El entierro, que tendrá lugar este martes en la parroquia de San Miguel a las 11,00 horas, será oficiado por el obispo de Guadix
GUADIX (GRANADA), 3 (EUROPA PRESS)
Fray José María de Jesús Crucificado, fundador de la orden Hermanos Fossores de la Misericordia del cementerio de Guadix (Granada) en el año 1953, ha fallecido esta madrugada a los 91 años de edad, según ha informado el Ayuntamiento de Guadix, que ha mostrado a través de un comunicado su pésame por la muerte.
El entierro tendrá lugar este martes en la parroquia de San Miguel a las once de la mañana, y la misa será oficiada por el obispo de la Diócesis de Guadix, Ginés Ramón García Beltrán. La capilla se encuentra instalada en la iglesia aledaña a la casa cueva que habitan los Fossores en el cementerio.
Fray José María de Jesús Crucificado fundó en 1953, en el cementerio de Guadix, la orden de los Hermanos fossores de la Misericordia, que habitan en el propio camposanto. Los hermanos comienzan su actividad cada día a las seis y media de la mañana. Desde primera hora, limpian el cementerio, arreglan las sepulturas, asisten y entierran a los fallecidos. Los Hermanos Fossores de la Misericordia comenzaron a existir realmente el día 11 de febrero del año 1953, fecha en que inició su andadura la primera Comunidad en el Camposanto de Guadix.
El decreto de su erección, como Pía Unión, sería firmado cinco años más tarde, tras una positiva experiencia, el 16 de Julio de 1958, por el obispo de la Diócesis de Guadix-Baza Rafael Álvarez Lara.
Fueron fundados por Fray José María de Jesús Crucificado, en compañía de Fray Bernardo de la Cruz (que más tarde dejaría este instituto para vivir como eremita en un lugar del Levante español).
La idea inicial de esta fundación surgió en el llamado «Desierto de Nuestra Señora de Belén» de la Sierra cordobesa, donde residían, como miembros de la Congregación de Ermitaños de San Pablo y San Antonio, los citados hermanos.

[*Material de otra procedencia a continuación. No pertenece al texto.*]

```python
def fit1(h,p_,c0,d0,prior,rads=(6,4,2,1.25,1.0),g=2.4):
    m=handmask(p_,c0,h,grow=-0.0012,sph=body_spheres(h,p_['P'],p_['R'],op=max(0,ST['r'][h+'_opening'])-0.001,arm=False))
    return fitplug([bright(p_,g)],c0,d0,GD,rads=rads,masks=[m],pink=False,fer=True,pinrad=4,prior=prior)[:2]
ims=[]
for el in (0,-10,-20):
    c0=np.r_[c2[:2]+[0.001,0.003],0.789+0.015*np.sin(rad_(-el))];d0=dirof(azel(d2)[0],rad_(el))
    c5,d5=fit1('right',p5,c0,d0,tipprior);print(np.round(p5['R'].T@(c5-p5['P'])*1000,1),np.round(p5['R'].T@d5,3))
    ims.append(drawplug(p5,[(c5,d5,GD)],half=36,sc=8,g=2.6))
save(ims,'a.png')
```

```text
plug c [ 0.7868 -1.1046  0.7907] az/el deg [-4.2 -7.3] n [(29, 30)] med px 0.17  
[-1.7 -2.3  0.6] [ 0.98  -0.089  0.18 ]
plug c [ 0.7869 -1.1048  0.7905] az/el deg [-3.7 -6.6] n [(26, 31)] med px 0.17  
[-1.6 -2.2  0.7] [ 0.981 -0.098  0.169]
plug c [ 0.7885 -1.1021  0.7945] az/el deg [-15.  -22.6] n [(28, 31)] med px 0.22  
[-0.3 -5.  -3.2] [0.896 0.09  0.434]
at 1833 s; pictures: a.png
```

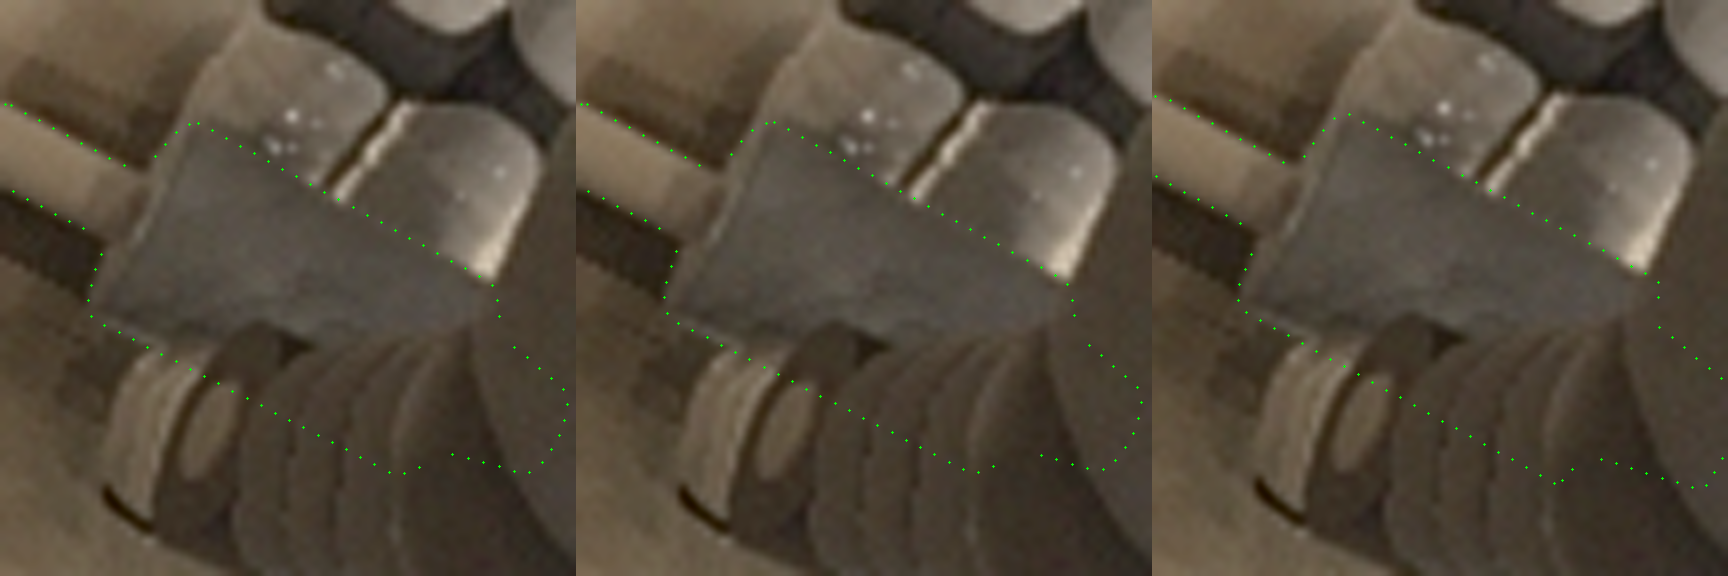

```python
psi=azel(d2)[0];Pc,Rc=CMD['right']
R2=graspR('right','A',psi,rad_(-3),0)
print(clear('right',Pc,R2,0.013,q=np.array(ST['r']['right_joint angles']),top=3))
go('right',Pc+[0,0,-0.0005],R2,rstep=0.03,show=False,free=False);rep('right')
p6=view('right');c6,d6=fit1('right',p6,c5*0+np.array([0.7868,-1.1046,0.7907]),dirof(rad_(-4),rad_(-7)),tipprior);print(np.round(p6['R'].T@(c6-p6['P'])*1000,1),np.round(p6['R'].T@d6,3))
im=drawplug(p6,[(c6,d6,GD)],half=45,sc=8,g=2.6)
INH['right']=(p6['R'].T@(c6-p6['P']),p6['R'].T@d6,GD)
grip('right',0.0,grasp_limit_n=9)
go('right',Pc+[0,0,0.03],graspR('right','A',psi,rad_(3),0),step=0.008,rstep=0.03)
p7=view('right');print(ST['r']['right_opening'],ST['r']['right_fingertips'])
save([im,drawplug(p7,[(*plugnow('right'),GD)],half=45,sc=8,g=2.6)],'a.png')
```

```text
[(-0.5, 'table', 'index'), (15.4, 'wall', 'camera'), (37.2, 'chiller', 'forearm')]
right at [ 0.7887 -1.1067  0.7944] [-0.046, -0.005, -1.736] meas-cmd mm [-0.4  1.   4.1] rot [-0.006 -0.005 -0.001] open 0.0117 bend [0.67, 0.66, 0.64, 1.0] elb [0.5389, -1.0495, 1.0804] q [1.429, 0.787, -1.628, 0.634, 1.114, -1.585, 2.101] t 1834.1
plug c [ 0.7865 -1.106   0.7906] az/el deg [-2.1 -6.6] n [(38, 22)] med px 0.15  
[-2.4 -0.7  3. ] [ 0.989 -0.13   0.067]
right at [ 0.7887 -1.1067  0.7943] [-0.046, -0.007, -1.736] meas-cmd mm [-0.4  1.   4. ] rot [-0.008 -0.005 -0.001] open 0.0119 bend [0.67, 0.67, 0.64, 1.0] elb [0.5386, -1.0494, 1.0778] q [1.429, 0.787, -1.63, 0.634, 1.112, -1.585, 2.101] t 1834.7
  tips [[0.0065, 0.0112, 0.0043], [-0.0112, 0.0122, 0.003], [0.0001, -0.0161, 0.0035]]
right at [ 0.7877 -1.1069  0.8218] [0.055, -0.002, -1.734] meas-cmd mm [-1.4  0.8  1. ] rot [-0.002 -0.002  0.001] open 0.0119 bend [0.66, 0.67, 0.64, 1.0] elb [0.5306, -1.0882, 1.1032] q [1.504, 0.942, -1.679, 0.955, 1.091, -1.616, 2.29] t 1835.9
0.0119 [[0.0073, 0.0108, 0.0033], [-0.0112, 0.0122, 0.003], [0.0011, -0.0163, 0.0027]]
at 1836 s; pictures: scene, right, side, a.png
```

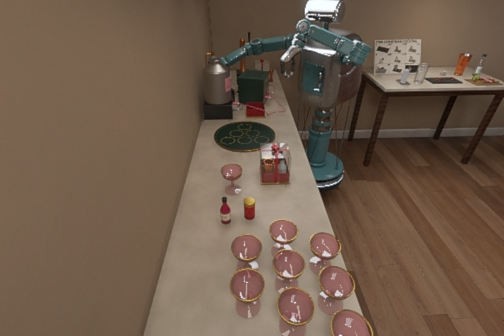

Hasta allí llegó providencialmente, en la primavera de 1952, un sacerdote de la diócesis de Guadix, Manuel Gallardo Capel, cura párroco de Cúllar-Baza, al que Fray José María (entonces llamado Fray Hilarión de la Sagrada Familia) le comunicó su proyecto, inspirado en el Libro de Tobías (1, 16-18), de una nueva «congregación» dedicada a poner en práctica, de forma institucional y comunitaria, las dos últimas Obras de Misericordia, con su doble vertiente: enterrar a los muertos y rezar por los vivos y difuntos.
El sacerdote, a su regreso, comunicó al Obispo tal propósito, que fue acogido calurosamente por Monseñor Álvarez Lara, y, tras laboriosas gestiones entre éste y el entonces Obispo de Córdoba, Fray Albino González Menéndez-Reigada, se concedió la autorización correspondiente para que los dos citados ermitaños se trasladaran a Guadix e iniciaran su tarea fundacional.
Con la aprobación del Ayuntamiento de Guadix se realizaron las obras de acondicionamiento de una vieja casilla, situada junto al cementerio, y en ella, de forma muy modesta, se instaló la primera Comunidad, que comenzó a actuar en la fecha ya consignada, bajo el Patrocinio de Nuestra Señora de Lourdes.